Настёна тихо засмеялась, блеснув глазами в темноте, высвеченной лишь бледным серебром месяца.
- Ты пошто смеёшься-то? – спросил Степан.
- Дык, знаю уж тебя, неугомонного! – улыбаясь, ответила Настя. – Татарву погоните, так ты себе иного ворога сыщешь! Ить не будешь ты никогда у бабьего подола сиднем сидеть! А мне, видать, Господом уготовано всю жизнь тебя ожидать с полей сражений всяких… Только ты не думай, Стёпушко! Я готова к энтому! Понесу свой крест, сколь Бог дасть!
- Да я и не сумлеваюсь, милая! Знаю, что верной супругой будешь и матерью доброй дитям нашим!
- Вот и верно, что не сумлеваешься, - тихо сказала Настёна и... нашла губами его уста жёсткие…
С рассветом Степан построил войско на широком майдане, в который обратилась малая некогда поляна пред срубом отшельничьим.
- Что, соколы, отдохнули от трудов ратных? – громко спросил он. – Теперя ждём гонца от сакмагонов, оставшихся войско ордынцев стеречь, и выходим! Потому, всем готовыми быть! Оружие, брони в порядок привесть, сбрую конскую проверить, припасы собрать в дорогу! Всё, братцы, разойдись!
Кметы, у многих из которых в скиту были семьи, разошлись, довольные тем, что есть ещё время для общения с родными.
Солнце уж высоко стояло в бирюзе небес, когда прибыл гонец, с коим Степан сразу ушёл под навес, кликнув боярина Ондрея и мурзу Хасана.

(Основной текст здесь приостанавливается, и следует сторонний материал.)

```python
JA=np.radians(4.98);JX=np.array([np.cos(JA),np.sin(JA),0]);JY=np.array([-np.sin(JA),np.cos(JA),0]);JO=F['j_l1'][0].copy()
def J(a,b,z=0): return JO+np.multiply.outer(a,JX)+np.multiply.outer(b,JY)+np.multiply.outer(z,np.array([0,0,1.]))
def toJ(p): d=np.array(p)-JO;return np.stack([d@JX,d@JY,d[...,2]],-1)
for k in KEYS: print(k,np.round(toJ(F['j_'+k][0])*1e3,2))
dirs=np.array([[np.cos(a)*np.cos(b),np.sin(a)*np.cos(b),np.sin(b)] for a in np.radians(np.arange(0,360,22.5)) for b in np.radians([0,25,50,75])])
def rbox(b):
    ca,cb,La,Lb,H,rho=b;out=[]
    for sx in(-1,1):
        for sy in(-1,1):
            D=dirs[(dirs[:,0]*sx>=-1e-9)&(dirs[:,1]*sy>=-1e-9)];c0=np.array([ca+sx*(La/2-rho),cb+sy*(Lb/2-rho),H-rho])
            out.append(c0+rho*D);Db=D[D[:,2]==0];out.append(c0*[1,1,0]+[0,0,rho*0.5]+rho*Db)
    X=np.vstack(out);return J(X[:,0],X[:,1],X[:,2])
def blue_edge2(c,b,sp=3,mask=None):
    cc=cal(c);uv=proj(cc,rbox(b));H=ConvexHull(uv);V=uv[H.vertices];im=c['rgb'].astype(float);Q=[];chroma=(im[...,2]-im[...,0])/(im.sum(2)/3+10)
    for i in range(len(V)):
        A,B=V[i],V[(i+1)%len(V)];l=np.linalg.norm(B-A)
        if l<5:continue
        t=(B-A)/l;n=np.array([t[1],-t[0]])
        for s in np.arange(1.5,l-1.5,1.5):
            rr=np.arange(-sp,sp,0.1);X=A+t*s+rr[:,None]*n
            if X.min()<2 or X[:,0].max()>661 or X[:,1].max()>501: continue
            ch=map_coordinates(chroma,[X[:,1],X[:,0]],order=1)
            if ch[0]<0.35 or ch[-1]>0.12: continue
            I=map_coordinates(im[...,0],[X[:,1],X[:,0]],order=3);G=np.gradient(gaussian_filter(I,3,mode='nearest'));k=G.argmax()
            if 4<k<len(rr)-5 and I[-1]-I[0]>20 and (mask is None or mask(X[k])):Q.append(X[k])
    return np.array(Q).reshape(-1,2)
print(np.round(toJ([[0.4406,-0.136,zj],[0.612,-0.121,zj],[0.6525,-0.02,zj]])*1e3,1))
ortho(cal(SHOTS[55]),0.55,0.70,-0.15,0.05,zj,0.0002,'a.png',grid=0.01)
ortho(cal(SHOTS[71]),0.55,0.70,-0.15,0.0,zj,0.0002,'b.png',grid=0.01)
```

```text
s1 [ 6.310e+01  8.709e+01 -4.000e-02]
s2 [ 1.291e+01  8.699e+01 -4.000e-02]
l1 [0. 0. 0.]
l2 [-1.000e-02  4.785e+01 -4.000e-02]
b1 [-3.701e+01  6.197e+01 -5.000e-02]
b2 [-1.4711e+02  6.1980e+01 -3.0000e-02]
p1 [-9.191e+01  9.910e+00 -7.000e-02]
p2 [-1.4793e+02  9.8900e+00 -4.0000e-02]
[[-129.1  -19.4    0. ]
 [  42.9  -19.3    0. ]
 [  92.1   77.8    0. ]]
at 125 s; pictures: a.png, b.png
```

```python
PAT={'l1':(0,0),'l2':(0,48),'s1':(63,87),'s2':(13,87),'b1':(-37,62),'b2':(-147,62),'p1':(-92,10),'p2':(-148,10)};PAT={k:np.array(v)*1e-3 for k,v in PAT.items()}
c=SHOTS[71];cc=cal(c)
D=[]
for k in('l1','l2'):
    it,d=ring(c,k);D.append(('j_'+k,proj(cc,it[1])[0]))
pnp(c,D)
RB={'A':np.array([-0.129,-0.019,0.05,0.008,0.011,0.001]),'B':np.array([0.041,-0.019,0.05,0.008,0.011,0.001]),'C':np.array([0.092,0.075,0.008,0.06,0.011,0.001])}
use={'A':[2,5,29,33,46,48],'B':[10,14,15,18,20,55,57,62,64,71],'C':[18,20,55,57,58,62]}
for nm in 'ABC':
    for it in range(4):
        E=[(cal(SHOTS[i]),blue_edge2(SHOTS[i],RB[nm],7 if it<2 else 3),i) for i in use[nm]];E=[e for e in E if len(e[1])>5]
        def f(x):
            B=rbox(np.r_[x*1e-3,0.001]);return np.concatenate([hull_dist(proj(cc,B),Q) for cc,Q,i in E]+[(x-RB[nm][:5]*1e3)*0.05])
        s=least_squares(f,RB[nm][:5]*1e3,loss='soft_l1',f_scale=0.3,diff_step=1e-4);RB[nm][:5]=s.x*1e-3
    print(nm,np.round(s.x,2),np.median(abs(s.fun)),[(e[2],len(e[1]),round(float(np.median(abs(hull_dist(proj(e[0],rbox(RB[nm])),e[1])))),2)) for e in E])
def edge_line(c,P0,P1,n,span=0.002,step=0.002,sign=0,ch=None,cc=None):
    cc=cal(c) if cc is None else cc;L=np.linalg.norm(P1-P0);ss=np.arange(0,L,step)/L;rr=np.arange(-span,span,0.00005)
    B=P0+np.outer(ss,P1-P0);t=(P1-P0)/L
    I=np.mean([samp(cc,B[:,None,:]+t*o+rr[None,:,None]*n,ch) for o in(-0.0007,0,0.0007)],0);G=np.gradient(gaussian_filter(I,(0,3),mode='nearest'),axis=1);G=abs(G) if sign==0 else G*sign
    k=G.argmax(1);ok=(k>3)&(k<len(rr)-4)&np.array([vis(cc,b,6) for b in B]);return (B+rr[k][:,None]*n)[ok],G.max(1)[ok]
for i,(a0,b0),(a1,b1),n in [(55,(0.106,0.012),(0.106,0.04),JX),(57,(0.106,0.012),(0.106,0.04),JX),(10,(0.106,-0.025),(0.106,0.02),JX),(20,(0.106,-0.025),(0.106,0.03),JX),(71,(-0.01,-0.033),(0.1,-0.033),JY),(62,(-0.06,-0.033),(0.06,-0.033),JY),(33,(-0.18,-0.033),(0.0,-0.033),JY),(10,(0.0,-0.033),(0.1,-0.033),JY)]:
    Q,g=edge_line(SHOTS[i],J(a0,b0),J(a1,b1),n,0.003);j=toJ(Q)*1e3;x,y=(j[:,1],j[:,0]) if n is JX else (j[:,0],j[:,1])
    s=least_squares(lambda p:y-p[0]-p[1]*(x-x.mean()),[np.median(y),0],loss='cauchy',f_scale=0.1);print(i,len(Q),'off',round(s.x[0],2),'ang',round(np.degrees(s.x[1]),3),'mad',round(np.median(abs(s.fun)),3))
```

- Татары встали станом под Серпуховом! – доложил гонец, хлебнув молока из кринки. – Сотни их рыщут по округе, жгуть всё, людей в полон сбирають да бьють немеренно. Два полона мы ослобонили. Мужиков крепких оставили, оружие дав, а стариков, баб да ребятню сюды отправили.
- Эт вы верно поступили! – сказал Степан. – Где сыскать вас? Мы выступаем не медля! А ты останешься здеся, Микула, отдохни день и ночь с дороги, а взавтра к войску прибудешь!
- Мы в лесу стоим. У места, где река Серпейка в Нару впадает. Там сакмагонов сыщете. А только и мне отдых не нужон! Семью мою всю татары извели, что мне здеся прохлаждаться?! Дозволь, воевода, с вами идти!